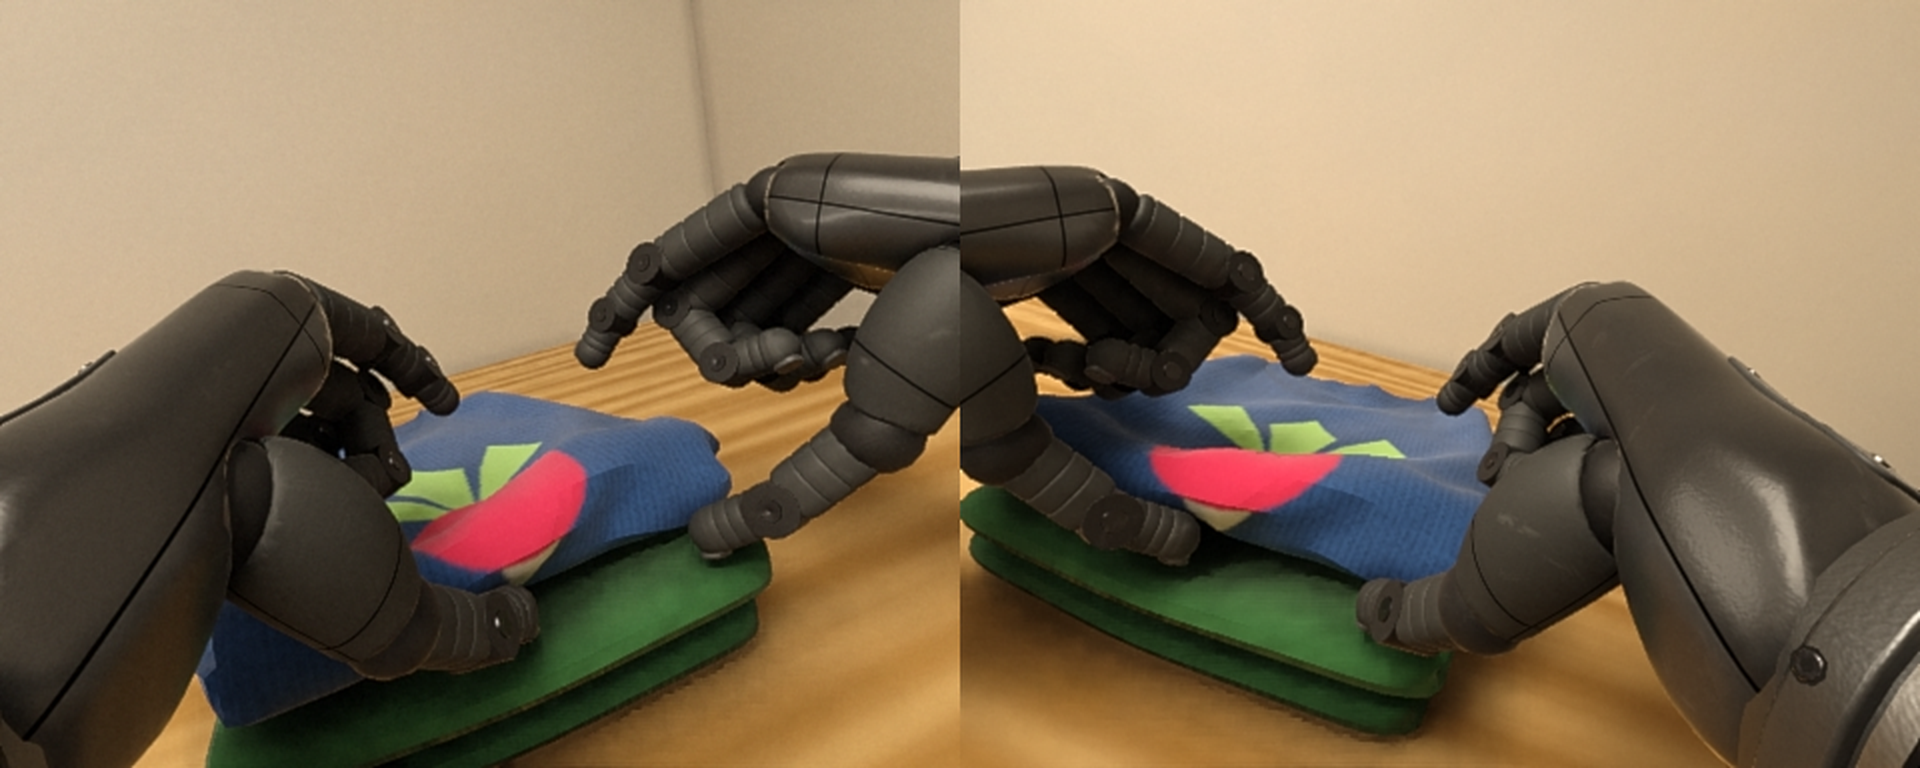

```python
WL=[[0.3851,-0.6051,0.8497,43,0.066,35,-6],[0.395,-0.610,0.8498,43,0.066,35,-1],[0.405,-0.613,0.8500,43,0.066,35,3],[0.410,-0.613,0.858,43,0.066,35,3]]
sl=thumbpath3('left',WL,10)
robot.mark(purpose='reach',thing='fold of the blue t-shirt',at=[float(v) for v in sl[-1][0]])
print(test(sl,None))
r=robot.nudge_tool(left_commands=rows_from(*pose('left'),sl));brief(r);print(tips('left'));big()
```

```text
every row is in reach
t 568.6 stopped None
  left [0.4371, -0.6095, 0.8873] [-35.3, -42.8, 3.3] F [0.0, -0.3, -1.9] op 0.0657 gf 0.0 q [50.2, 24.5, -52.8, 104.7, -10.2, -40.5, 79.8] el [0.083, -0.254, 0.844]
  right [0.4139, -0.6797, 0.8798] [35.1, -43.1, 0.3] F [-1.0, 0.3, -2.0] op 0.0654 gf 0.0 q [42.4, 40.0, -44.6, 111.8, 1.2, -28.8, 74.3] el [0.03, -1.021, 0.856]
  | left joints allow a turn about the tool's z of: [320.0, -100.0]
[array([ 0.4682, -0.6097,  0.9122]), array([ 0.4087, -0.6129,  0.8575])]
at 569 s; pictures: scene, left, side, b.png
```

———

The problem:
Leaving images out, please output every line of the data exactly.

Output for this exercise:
```python
WL=[[0.3851,-0.6051,0.8497,43,0.066,35,-6],[0.395,-0.610,0.8498,43,0.066,35,-1],[0.405,-0.613,0.8500,43,0.066,35,3],[0.410,-0.613,0.858,43,0.066,35,3]]
sl=thumbpath3('left',WL,10)
robot.mark(purpose='reach',thing='fold of the blue t-shirt',at=[float(v) for v in sl[-1][0]])
print(test(sl,None))
r=robot.nudge_tool(left_commands=rows_from(*pose('left'),sl));brief(r);print(tips('left'));big()
```

```text
every row is in reach
t 568.6 stopped None
  left [0.4371, -0.6095, 0.8873] [-35.3, -42.8, 3.3] F [0.0, -0.3, -1.9] op 0.0657 gf 0.0 q [50.2, 24.5, -52.8, 104.7, -10.2, -40.5, 79.8] el [0.083, -0.254, 0.844]
  right [0.4139, -0.6797, 0.8798] [35.1, -43.1, 0.3] F [-1.0, 0.3, -2.0] op 0.0654 gf 0.0 q [42.4, 40.0, -44.6, 111.8, 1.2, -28.8, 74.3] el [0.03, -1.021, 0.856]
  | left joints allow a turn about the tool's z of: [320.0, -100.0]
[array([ 0.4682, -0.6097,  0.9122]), array([ 0.4087, -0.6129,  0.8575])]
at 569 s; pictures: scene, left, side, b.png
```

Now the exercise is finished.